Lecture
3: That women too should study philosophy.
When someone asked him if women too should study philosophy, he began to discourse on the theme that they should, in somewhat the following manner.
Women
as well as men, he said, have received from the gods the gift of reason, which
we use in our dealings with one another and by which we judge whether a thing
is good or bad, right or wrong.
Likewise
the female has the same senses as the male; namely sight, hearing, smell, and
the others.
Also
both have the same parts of the body, and one has nothing more than the other.
Moreover,
not men alone, but women too, have a natural inclination toward virtue and the
capacity for acquiring it, and it is the nature of women no less than men to be
pleased by good and just acts and to reject the opposite of these.
I have
become accustomed to thinking very differently than most others, for better or
for worse.
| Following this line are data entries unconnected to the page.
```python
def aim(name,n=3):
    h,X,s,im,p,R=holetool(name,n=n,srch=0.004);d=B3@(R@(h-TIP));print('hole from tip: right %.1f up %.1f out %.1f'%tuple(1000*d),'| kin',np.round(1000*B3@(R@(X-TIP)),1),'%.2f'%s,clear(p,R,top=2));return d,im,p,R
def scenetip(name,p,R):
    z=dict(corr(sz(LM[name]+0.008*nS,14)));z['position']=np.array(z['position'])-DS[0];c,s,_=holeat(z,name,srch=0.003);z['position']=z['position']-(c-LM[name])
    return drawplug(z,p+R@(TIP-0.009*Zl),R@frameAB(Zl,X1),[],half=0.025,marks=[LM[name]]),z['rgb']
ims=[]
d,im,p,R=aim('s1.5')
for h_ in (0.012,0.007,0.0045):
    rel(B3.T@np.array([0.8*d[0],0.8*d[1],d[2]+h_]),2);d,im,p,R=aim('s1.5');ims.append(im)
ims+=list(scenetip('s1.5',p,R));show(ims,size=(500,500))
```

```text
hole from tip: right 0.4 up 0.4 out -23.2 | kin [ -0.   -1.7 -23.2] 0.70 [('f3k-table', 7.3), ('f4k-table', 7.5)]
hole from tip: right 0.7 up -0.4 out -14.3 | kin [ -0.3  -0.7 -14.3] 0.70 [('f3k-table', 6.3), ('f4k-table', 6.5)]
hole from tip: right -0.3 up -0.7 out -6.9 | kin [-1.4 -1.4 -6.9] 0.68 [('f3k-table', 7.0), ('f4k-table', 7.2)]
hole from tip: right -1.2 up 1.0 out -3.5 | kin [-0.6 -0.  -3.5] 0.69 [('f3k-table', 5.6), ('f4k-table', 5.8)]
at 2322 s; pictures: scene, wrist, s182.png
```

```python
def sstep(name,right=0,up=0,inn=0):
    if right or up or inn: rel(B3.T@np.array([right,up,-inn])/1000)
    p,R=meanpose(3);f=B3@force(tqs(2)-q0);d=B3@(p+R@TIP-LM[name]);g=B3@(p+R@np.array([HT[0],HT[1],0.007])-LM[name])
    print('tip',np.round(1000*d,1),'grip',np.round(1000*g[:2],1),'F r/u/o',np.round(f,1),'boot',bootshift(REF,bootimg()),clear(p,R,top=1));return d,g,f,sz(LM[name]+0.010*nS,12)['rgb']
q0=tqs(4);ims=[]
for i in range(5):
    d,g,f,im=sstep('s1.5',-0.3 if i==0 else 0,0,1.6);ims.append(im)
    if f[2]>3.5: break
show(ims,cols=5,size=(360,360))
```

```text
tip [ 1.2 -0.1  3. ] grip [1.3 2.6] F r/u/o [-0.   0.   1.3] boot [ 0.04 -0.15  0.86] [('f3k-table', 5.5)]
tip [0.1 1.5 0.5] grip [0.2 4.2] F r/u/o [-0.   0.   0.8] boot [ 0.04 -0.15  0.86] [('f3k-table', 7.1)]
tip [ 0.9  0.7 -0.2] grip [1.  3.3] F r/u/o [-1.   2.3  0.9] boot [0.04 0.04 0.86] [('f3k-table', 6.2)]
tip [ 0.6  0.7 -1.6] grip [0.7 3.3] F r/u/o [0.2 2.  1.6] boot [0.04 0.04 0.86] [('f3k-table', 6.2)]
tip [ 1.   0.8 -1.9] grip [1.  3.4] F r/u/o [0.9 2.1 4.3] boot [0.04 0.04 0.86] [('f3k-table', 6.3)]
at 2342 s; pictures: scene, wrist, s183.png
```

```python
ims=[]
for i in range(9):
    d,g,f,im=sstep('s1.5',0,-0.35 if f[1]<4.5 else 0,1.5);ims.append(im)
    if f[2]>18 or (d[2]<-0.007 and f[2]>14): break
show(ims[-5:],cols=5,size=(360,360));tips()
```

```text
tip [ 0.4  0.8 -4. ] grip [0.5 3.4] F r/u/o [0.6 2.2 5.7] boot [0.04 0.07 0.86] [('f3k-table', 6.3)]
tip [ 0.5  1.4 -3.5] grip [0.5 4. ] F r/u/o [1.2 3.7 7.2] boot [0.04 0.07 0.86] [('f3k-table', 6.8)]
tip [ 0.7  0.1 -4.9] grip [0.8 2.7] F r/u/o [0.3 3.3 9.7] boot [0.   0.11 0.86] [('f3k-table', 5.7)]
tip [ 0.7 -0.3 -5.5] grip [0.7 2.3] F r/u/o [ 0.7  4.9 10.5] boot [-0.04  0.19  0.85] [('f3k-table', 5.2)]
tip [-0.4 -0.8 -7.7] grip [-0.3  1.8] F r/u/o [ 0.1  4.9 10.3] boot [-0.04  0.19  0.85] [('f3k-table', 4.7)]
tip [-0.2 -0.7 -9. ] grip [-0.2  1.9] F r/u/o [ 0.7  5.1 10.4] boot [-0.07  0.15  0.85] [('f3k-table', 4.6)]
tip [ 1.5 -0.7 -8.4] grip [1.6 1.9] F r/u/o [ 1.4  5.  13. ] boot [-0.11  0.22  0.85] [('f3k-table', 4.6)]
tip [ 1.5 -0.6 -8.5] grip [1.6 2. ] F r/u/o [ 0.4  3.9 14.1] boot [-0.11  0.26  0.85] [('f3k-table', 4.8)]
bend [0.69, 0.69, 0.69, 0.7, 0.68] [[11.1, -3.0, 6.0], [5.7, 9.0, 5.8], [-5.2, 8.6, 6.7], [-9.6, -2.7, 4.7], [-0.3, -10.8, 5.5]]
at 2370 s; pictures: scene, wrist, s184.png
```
I do not expect to determine what someone else will think, and I try
not to be offended when he expresses his disapproval. Some of this has to do
with an eccentric disposition, but most of it comes from the sort of values I
have chosen for myself. I am not content to merely follow the current trend, or
to embrace the latest “—ism”.
Some
people seem quite surprised that Musonius Rufus held what they consider to be
such “progressive” views on women, and I usually suggest that common sense is
hardly old or new, but simply timeless. I believe it was Coco Chanel who said
that “Fashion fades, only style remains the same.”
The regular
assumption, of course, is that those in the past were backward and bigoted, and
only now, in our better age, have we become so enlightened and fair. I suspect,
however, that human nature doesn’t change all that much. There have always been wisdom
and ignorance, and there have always been virtue and vice, just mixed together
in various ways.
For as
long as I can remember, people have been asking me if I am a feminist. I am not
sure how to answer, because I am not even sure what the term means to everyone;
I have heard so many differing definitions over the years that I can no longer
keep track.
Is it
about finding what is common and shared to all human beings, regardless of
their gender, or is it about continuing to insist on divisions? Does it involve
finding ways for all of us to be better, or does it require that someone else
remains worse?
Musonius
is just pointing to a basic insight about humanity, that for the many
variations between people, they still remain people, gifted with reason and
will, and made for exactly the same end. Yes, I can consider the accidents,
like gender, or race, or age, or preferences, or points of view, and they will only
confuse me if I do not remember what is essential beneath them. It’s only
justice when it’s universal, only dignity when it’s free from the conditions of
circumstance.
Of
course there are differences between men and women, at the levels of their
minds and bodies, just as there are also differences between all individuals.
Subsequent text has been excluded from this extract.